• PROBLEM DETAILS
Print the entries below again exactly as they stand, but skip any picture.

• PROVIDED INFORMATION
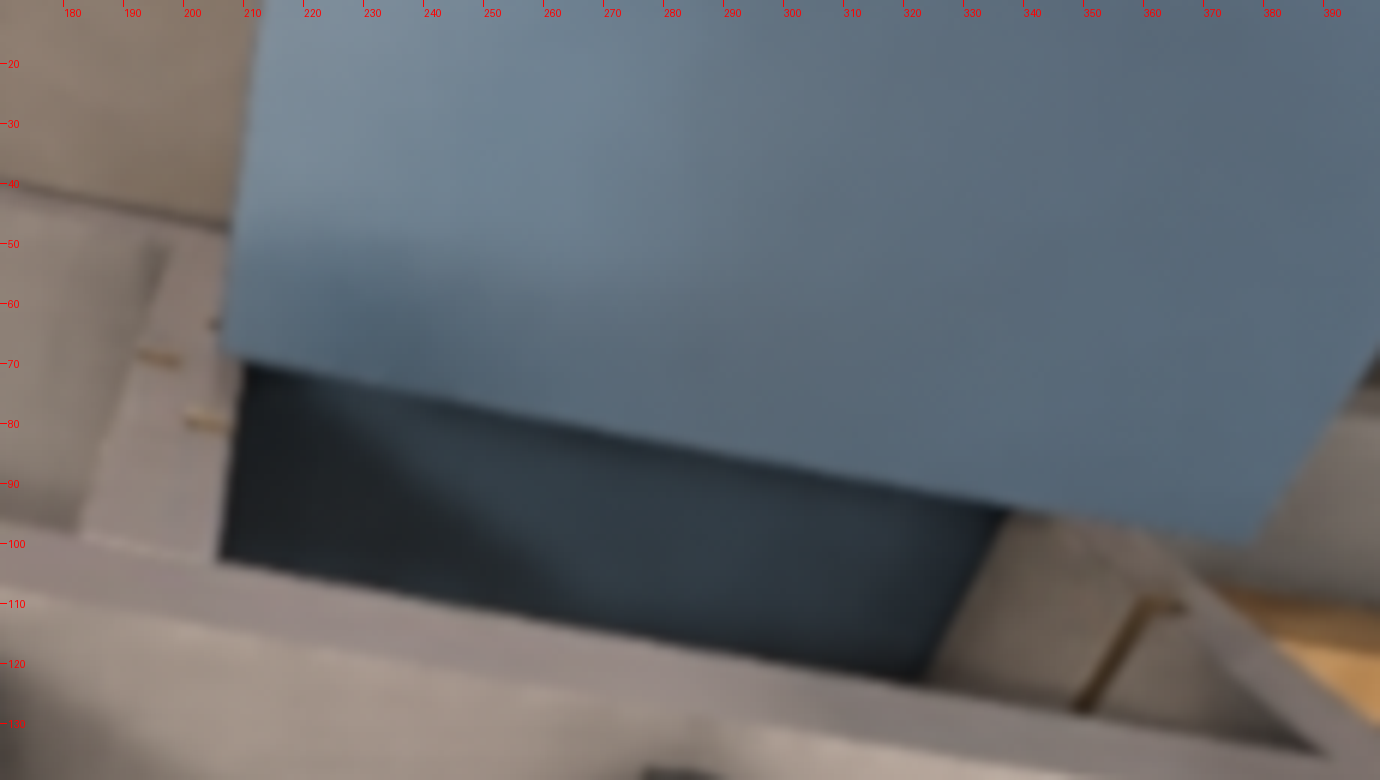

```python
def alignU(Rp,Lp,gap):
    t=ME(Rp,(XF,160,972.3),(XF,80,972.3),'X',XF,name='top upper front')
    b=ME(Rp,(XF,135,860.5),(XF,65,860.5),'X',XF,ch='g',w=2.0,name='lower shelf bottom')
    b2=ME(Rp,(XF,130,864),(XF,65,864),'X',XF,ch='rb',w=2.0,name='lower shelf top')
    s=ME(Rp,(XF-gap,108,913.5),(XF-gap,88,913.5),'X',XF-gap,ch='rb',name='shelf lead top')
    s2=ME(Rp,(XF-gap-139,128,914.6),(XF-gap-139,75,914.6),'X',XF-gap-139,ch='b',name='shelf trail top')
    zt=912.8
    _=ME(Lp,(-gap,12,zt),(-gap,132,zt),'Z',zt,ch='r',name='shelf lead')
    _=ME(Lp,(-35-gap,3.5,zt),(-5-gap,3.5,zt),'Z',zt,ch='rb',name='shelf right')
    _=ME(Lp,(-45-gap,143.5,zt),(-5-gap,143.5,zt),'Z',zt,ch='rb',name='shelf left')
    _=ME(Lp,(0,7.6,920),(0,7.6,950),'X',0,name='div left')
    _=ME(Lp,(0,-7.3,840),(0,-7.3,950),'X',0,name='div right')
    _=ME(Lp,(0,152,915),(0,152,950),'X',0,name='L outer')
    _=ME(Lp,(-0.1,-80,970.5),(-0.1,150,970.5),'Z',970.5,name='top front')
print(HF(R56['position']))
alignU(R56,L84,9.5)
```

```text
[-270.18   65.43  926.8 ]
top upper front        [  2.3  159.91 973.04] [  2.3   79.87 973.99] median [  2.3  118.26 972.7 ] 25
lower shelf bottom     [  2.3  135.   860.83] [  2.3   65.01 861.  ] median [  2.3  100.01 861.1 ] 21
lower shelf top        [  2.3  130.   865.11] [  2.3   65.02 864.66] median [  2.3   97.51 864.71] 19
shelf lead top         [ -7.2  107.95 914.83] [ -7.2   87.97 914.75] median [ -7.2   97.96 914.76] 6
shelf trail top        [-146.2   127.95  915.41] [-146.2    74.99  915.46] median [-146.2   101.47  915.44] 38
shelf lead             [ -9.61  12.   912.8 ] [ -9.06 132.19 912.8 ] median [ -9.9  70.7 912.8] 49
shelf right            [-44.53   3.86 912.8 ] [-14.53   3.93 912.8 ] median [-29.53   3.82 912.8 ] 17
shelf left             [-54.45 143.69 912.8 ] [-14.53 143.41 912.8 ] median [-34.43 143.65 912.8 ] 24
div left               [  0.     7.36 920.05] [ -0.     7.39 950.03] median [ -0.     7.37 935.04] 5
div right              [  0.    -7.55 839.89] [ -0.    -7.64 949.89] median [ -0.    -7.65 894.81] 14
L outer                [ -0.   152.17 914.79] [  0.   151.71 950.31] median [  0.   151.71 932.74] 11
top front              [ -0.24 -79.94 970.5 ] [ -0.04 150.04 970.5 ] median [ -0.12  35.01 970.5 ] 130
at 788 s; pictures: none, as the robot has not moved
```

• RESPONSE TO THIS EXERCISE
```python
def alignU(Rp,Lp,gap):
    t=ME(Rp,(XF,160,972.3),(XF,80,972.3),'X',XF,name='top upper front')
    b=ME(Rp,(XF,135,860.5),(XF,65,860.5),'X',XF,ch='g',w=2.0,name='lower shelf bottom')
    b2=ME(Rp,(XF,130,864),(XF,65,864),'X',XF,ch='rb',w=2.0,name='lower shelf top')
    s=ME(Rp,(XF-gap,108,913.5),(XF-gap,88,913.5),'X',XF-gap,ch='rb',name='shelf lead top')
    s2=ME(Rp,(XF-gap-139,128,914.6),(XF-gap-139,75,914.6),'X',XF-gap-139,ch='b',name='shelf trail top')
    zt=912.8
    _=ME(Lp,(-gap,12,zt),(-gap,132,zt),'Z',zt,ch='r',name='shelf lead')
    _=ME(Lp,(-35-gap,3.5,zt),(-5-gap,3.5,zt),'Z',zt,ch='rb',name='shelf right')
    _=ME(Lp,(-45-gap,143.5,zt),(-5-gap,143.5,zt),'Z',zt,ch='rb',name='shelf left')
    _=ME(Lp,(0,7.6,920),(0,7.6,950),'X',0,name='div left')
    _=ME(Lp,(0,-7.3,840),(0,-7.3,950),'X',0,name='div right')
    _=ME(Lp,(0,152,915),(0,152,950),'X',0,name='L outer')
    _=ME(Lp,(-0.1,-80,970.5),(-0.1,150,970.5),'Z',970.5,name='top front')
print(HF(R56['position']))
alignU(R56,L84,9.5)
```

```text
[-270.18   65.43  926.8 ]
top upper front        [  2.3  159.91 973.04] [  2.3   79.87 973.99] median [  2.3  118.26 972.7 ] 25
lower shelf bottom     [  2.3  135.   860.83] [  2.3   65.01 861.  ] median [  2.3  100.01 861.1 ] 21
lower shelf top        [  2.3  130.   865.11] [  2.3   65.02 864.66] median [  2.3   97.51 864.71] 19
shelf lead top         [ -7.2  107.95 914.83] [ -7.2   87.97 914.75] median [ -7.2   97.96 914.76] 6
shelf trail top        [-146.2   127.95  915.41] [-146.2    74.99  915.46] median [-146.2   101.47  915.44] 38
shelf lead             [ -9.61  12.   912.8 ] [ -9.06 132.19 912.8 ] median [ -9.9  70.7 912.8] 49
shelf right            [-44.53   3.86 912.8 ] [-14.53   3.93 912.8 ] median [-29.53   3.82 912.8 ] 17
shelf left             [-54.45 143.69 912.8 ] [-14.53 143.41 912.8 ] median [-34.43 143.65 912.8 ] 24
div left               [  0.     7.36 920.05] [ -0.     7.39 950.03] median [ -0.     7.37 935.04] 5
div right              [  0.    -7.55 839.89] [ -0.    -7.64 949.89] median [ -0.    -7.65 894.81] 14
L outer                [ -0.   152.17 914.79] [  0.   151.71 950.31] median [  0.   151.71 932.74] 11
top front              [ -0.24 -79.94 970.5 ] [ -0.04 150.04 970.5 ] median [ -0.12  35.01 970.5 ] 130
at 788 s; pictures: none, as the robot has not moved
```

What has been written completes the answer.